The dog was adopted from the animal rescue a few years back and is now back in its care where "he is safe and in good health," the group wrote.
Christian Cooper shared on Facebook that the dog was "tearing through the plantings in the Ramble," which prompted him to point out signs to Amy Cooper that said dogs must be leashed in that part of the park at all times. However, she defended the move, saying the animal "needs his exercise" and said its "too dangerous" to go outside that part of the park.
"Look, if you're going to do what you want, I'm going to do what I want, but you're not going to like it," Christian Cooper told her, before calling out, "Come here, puppy!"

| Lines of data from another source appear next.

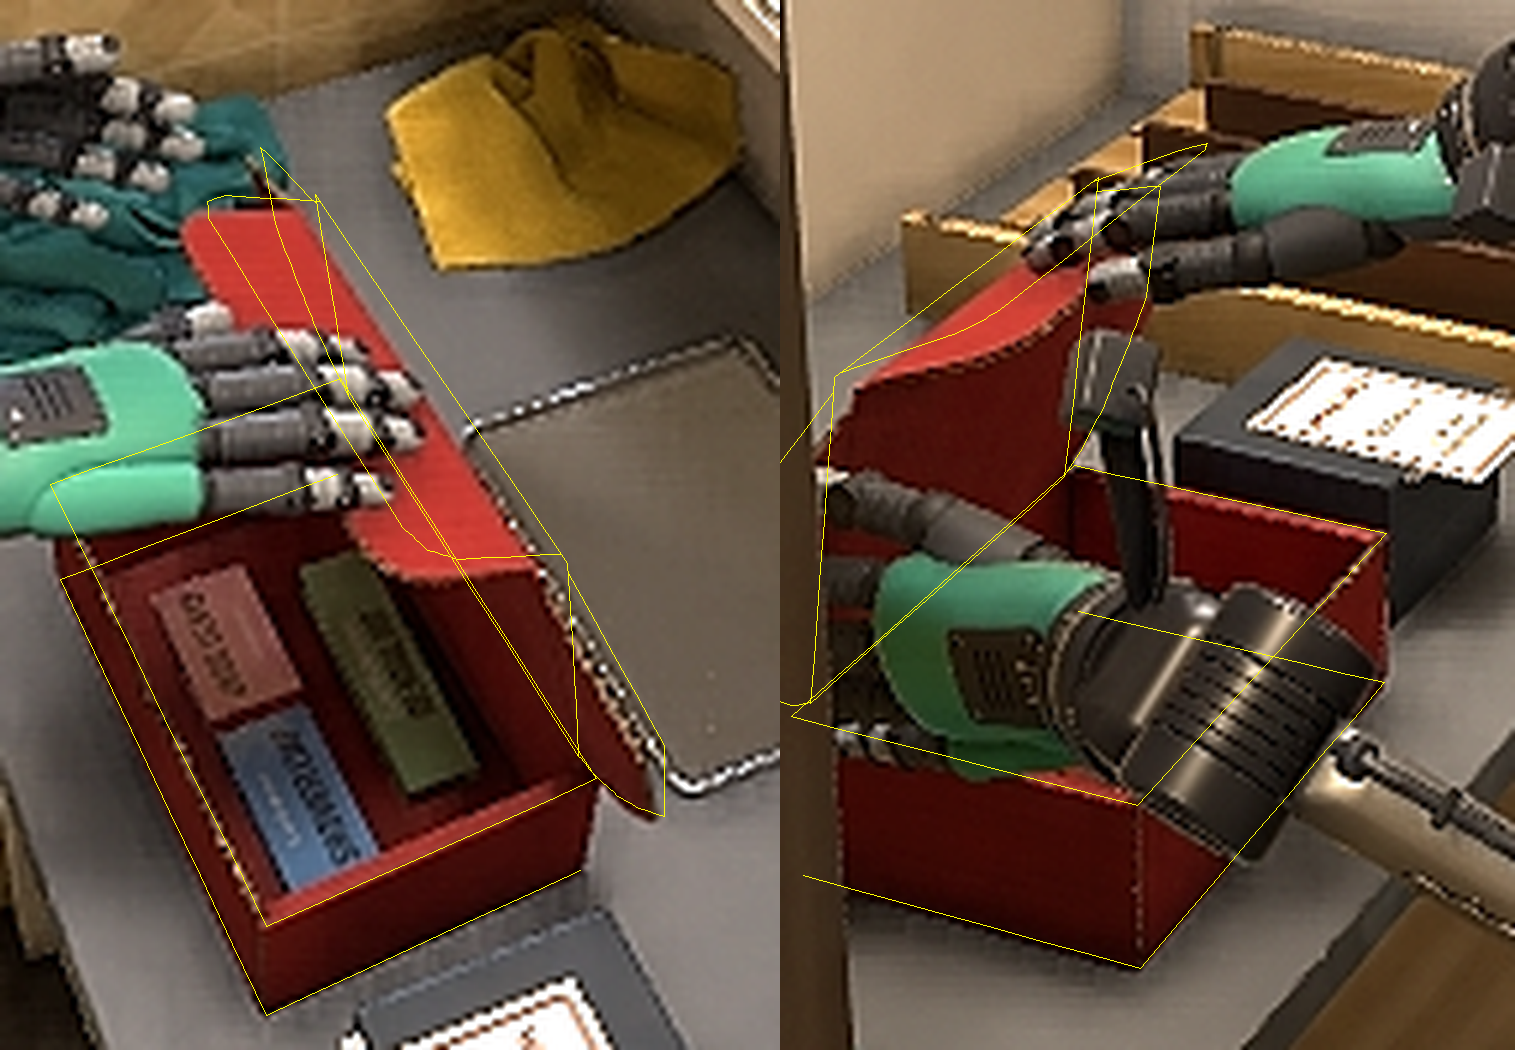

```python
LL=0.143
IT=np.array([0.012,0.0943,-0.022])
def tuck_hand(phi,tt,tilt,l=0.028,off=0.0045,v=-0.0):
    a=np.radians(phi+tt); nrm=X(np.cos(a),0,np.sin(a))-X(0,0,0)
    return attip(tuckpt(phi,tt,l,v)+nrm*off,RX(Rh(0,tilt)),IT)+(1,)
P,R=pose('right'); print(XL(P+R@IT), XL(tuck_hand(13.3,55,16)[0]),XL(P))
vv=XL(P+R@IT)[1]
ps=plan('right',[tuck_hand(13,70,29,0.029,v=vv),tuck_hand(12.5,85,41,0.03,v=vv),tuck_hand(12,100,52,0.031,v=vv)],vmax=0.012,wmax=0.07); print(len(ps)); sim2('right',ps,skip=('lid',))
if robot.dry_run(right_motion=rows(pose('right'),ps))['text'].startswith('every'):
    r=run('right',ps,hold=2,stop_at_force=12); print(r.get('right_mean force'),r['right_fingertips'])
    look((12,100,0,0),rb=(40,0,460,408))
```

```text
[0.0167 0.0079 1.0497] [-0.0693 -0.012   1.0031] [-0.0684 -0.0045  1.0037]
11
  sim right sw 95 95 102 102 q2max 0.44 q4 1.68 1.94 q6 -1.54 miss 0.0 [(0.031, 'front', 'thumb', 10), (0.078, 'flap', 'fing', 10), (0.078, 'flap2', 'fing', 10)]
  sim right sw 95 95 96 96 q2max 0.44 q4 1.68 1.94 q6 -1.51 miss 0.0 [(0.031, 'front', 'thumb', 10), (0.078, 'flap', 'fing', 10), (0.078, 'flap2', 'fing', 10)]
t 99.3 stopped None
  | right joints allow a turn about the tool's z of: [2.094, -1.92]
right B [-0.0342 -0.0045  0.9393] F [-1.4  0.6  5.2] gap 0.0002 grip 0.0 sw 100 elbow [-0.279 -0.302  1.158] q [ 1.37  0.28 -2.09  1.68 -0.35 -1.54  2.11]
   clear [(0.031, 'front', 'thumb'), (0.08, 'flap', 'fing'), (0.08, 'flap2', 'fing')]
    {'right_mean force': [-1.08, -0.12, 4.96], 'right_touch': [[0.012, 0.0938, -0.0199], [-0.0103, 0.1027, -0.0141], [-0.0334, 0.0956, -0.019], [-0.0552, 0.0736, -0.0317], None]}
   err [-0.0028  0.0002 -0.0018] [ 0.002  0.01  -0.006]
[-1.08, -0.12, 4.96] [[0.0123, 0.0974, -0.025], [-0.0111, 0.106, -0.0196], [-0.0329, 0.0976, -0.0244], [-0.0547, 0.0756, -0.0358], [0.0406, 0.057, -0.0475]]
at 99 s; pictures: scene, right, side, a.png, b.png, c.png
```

He went on to explain: "I pull out the dog treats I carry for just for such intransigence. I didn't even get a chance to toss any treats to the pooch before Karen scrambled to grab the dog." Amy Cooper reacted by saying, "DON'T YOU TOUCH MY DOG!!!!!" he wrote.
"That's when I started video recording with my iPhone, and when her inner Karen fully emerged and took a dark turn," Christian Cooper said.
Amy Cooper has since apologised for the incident.
She issued a statement via Cision PR Newswire on Tuesday evening, saying that she "reacted emotionally and made false assumptions about his intentions" even though she was in the wrong with her dog being off his leash.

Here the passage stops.